Conduje por carreteras secundarias, con los faros apagados, ocultándome por caminos de tierra en algunos tramos y fui a impartir justicia, a reclamar el sufrimiento de los muertos, a vengar la muerte de Mirhashe.

Aparqué en otro barrio, cargué con el petate y me moví por las calles oscuras; nadie me vio venir. Coloqué explosivos en la entrada blindada de la instalación del mapa: un bunker construido bajo un edificio evacuado con la excusa de unos vertidos.

—Vais a pagar —dije con rabia, apuntando con el fusil de francotirador, desde una planta de un departamento del otro lado de la calle—. El Infierno llama a vuestra puerta.

El temporizador inició la explosión que sacudió los edificios y reventó la puerta blindada. Miré por la mirilla y esperé a que los incautos guardias salieran después de que las llamas perdieran fuerza.

—Todos sois culpables —sentencié mientras disparaba atravesando un cráneo tras otro; esa escoria no supo de dónde provenía la lluvia de plomo que destrozaba sus cerebros.

Tras hacer limpieza, cuando una decena de cuerpos yacían en el asfalto ensangrentado, me dirigí al bunker; los últimos quince metros los recorrí pisando sesos.

—Deseareis la muerte, pero sufriréis hasta que permita que venga a reclamar vuestras almas. —El vacío de mi ser se percibía en mis palabras.

Desenfundé una pistola semiautomática, apunté a un guardia que quedó herido tras la explosión y se arrastraba sin piernas por la plancha metálica del pasillo principal del bunker.

Le pisé la espalda, presioné con las gruesas suelas de las botas militares y disparé al techo; los cristales de un tubo recto fluorescente cayeron en su cabeza.

—¿Cuántos jueces de la corte negra hay? —lo interrogué, dejé de pisarle la espalda y lo giré con la bota para que quedara boca arriba—. Habla y tendrás una muerte rápida. —El guardia, en shock, no fue capaz de responder. Enfundé la pistola, desenvainé un cuchillo de sierra y posé una rodilla junto a su cabeza—. No te aferres a ninguna esperanza, tu vida acaba hoy, de ti depende cómo sea su fin. —Acerqué el filo a su cara y le presioné la mejilla hasta que brotó una diminuta gota de sangre—. Dime qué jueces de la corte negra se han escondido en el bunker y no te sacaré los ojos ni escarbaré en tus cuerdas vocales.

El guardia tragó saliva.

—Hanreot —contestó, aterrado—. Solo está Hanreot Draengol.
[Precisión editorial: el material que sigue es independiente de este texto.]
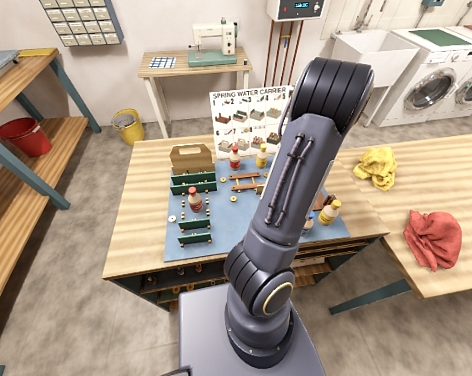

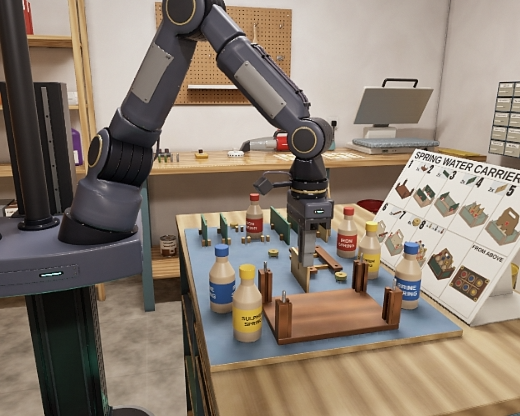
Me levanté, envainé el cuchillo y caminé por el pasillo en dirección a las escaleras que conducían al nivel inferior. No quise concederle una muerte rápida, que se arrastrara desangrándose hasta que su corazón estuviera seco; su cuerpo mutilado, junto con los sanguinolentos surcos rojos, enviarían un claro mensaje: el sádico verdugo había regresado.

Descendí los escalones grises y, a cubierto, antes de recorrer una gruesa pieza de madera que unía la escalera dividida en dos, al escuchar los acelerados pasos, los gritos y las órdenes, lancé varias granadas. Los pecados tenían un alto precio y me iba a asegurar de que se pagaran con sangre.
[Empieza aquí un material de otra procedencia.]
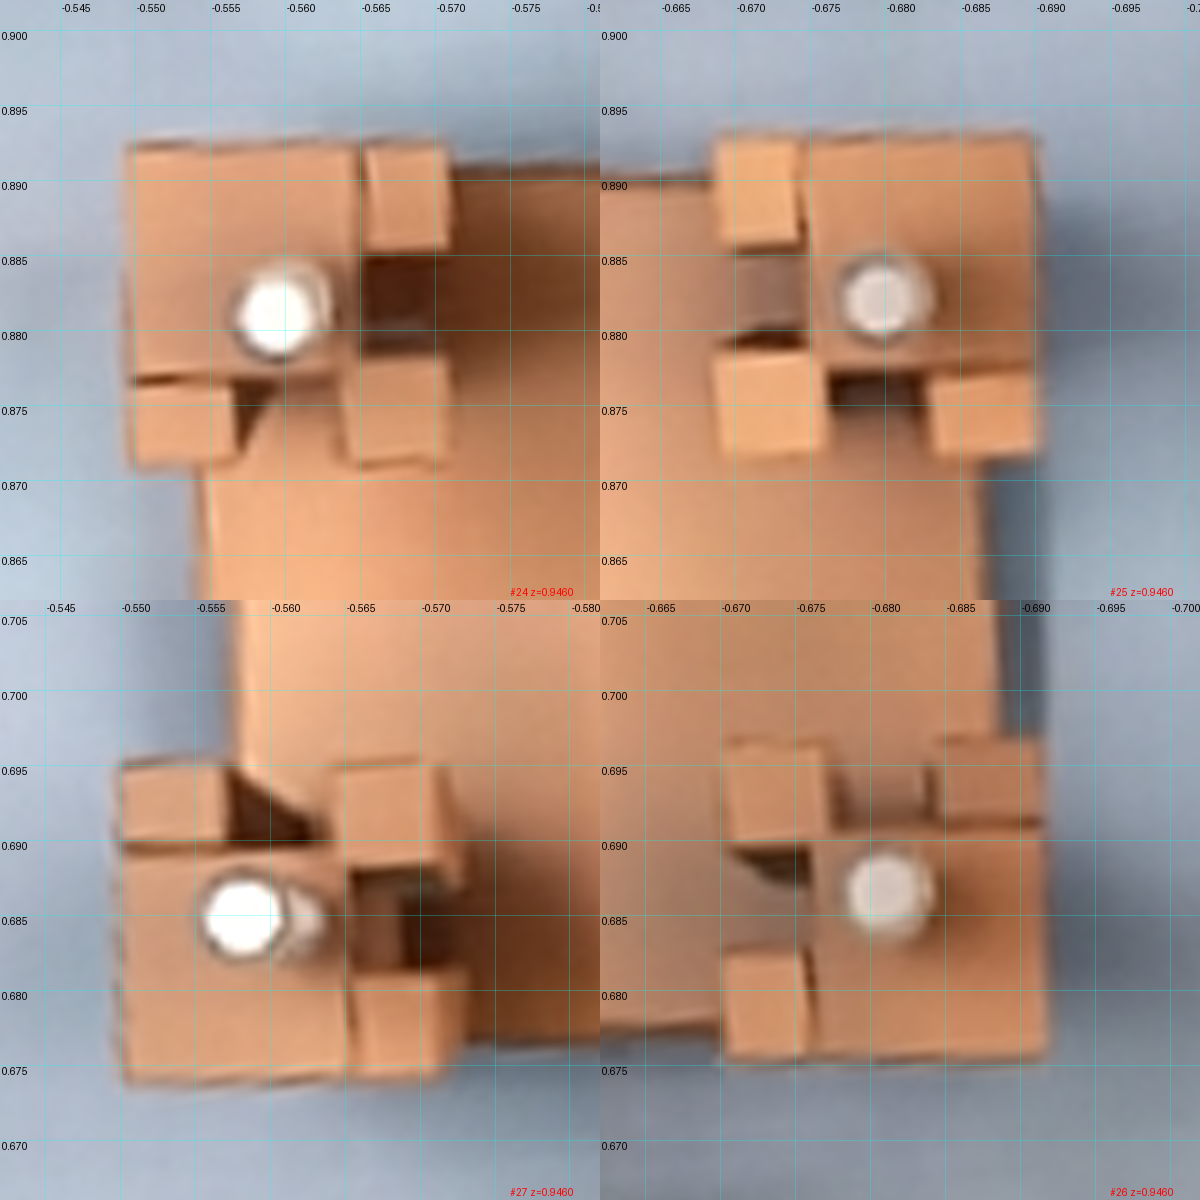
—Elegisteis sufrir —dije, mientras desenfundaba la pistola y destrozaba a balazos las clavículas de un guardia que tuvo la mala suerte de sobrevivir a las explosiones y quedar sentado con la espalda apoyada en una pared—. Recuérdalo cuando tu corazón se pare y las criaturas endemoniadas vengan a por ti.

Enfundé la pistola, pasé por su lado y escuché cómo reunió el coraje para enfrentarse a mí.

—Patético inútil, no das miedo a nadie —soltó—. Ya saben quién eres. Saben que vendrías. Él les dijo que el sádico verdugo era Nhargot: el detective de la sección ciento uno obsesionado con los criminales.

Dejé el petate en el suelo, saqué un frasco esférico y un tubo de ensayo de su interior, ambos de un denso material resistente, y caminé hacia el guardia.

—Iba a permitirte que te fueras por tu cuenta. —Le puse el frasco encima de la cabeza, quité la tapa y vertí el líquido del tubo de ensayo—. Cuando te estés derritiendo, acuérdate de lo bocazas que eres. —Fui hasta el petate y lo recogí—. Si te mueves y lo dejas caer, explotará y te causará heridas que alargarán tu agonía. Te aconsejo que te quedes quieto hasta que la mezcla derrita el frasco y caiga en tu cabeza. —Caminé hacia la puerta tras la que se resguardaba Hanreot—. Así solo agonizarás mientras te disuelve el cráneo.

Le mentí, habría sido menos doloroso que el frasco cayera, estallara y quedara rociado; al verterse la sustancia en el cráneo, al consumir parte de la carne, se fundiría poco a poco con el hueso e iría calentando muy despacio el cerebro. Las peores alucinaciones a las que fui expuesto por psicópatas resentidos no serían nada comparadas con que las que iba a sufrir él.

Mientras empujaba la puerta con la palma y sostenía la pistola con la otra mano, escuché los primeros gritos del guardia que había emprendido su merecido descenso al infierno.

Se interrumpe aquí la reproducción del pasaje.